В течение этих трех дней, в те минуты, когда Николай ненадолго приходил в себя, его охватывала паника. Они подвергали химической атаке не только его мозг, но, быть может, и всю генетическую структуру его организма. Они калечили высшее по отношению к ним существо, сводя на нет титанические усилия природы.
Нередко он разъединялся с самим собой, точно глядя на себя откуда-то со стороны; в такие минуты Николай-зритель жалел Николая-актера, однако ничем не мог помочь ему. В те короткие промежутки, когда он мыслил разумно, он старался плыть по течению, подчиняясь всем чудовищным несообразностям, всем диким искажениям этого мира кошмаров, соглашаясь с ним и безропотно принимая все безумие своих восприятии и ощущений. Интуиция подсказывала ему, что борьба с этими пульсирующими в нем искажениями реальности приведет лишь к тому, что внутри него что-то оборвется, защелкнется от непомерного усилия и он никогда уже не найдет пути назад, к самому себе.

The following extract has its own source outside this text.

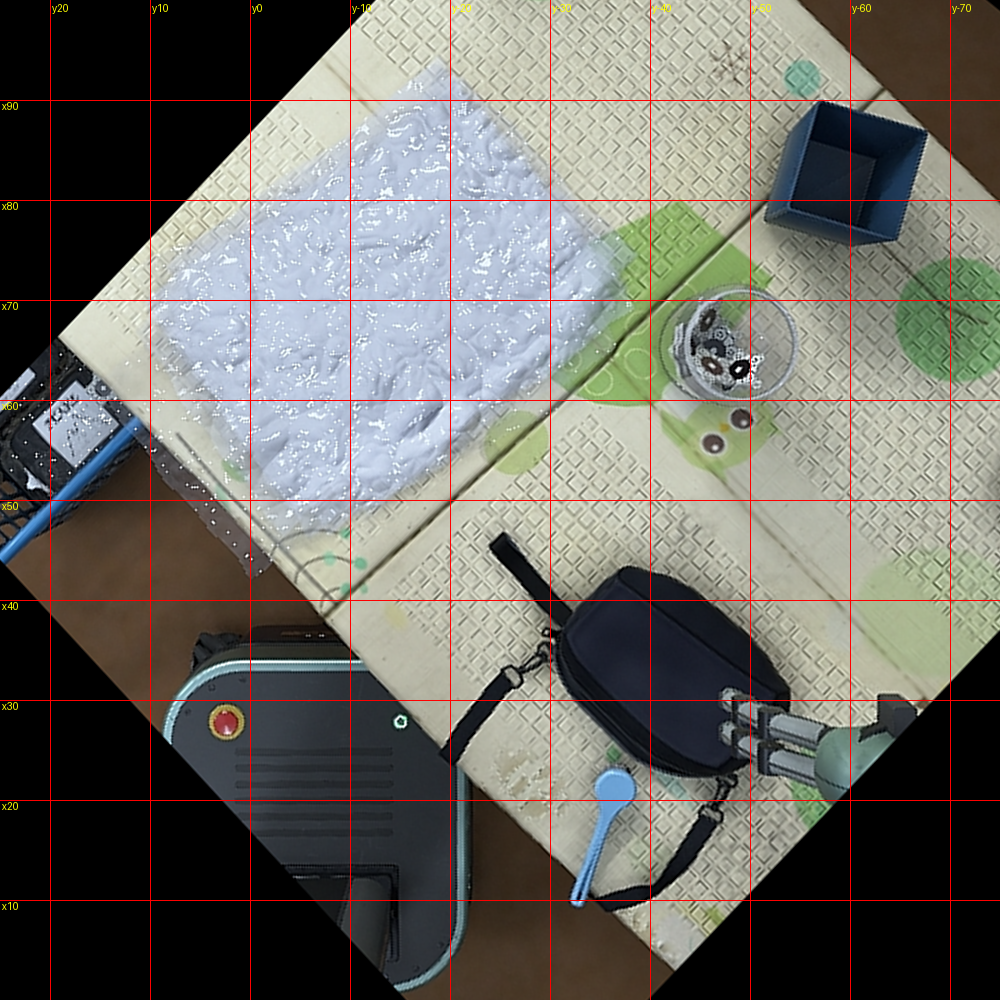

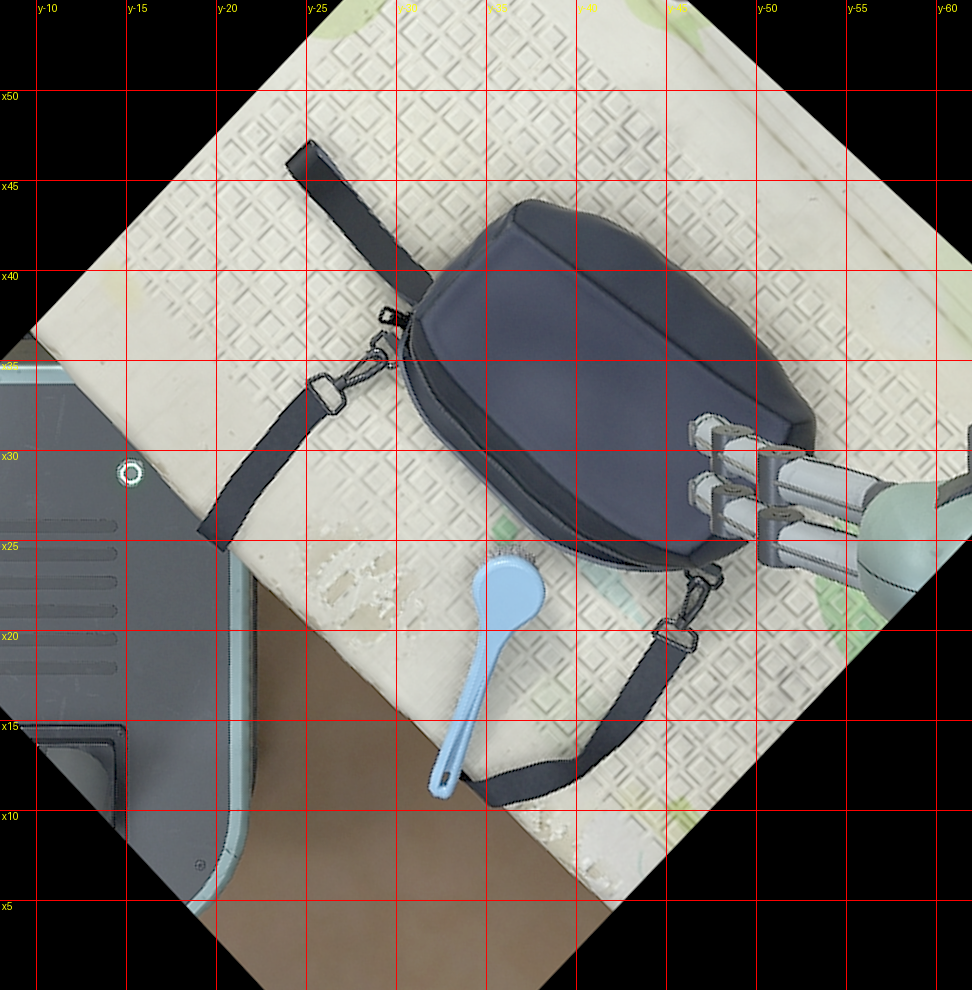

Три раза в течение этих семидесяти двух часов терпение людей, допрашивавших его, лопалось, и они позволяли сержанту Военной полиции продолжать допрос другим, более изощренным способом, применяя последнее имевшееся в его арсенале изобретение. Он входил в камеру с девятидюймовой брезентовой трубкой, наполненной железными опилками. Действие этого орудия было ужасно. Оно редко ранило поверхность кожи, зато ломало кости и разрывало внутренние ткани.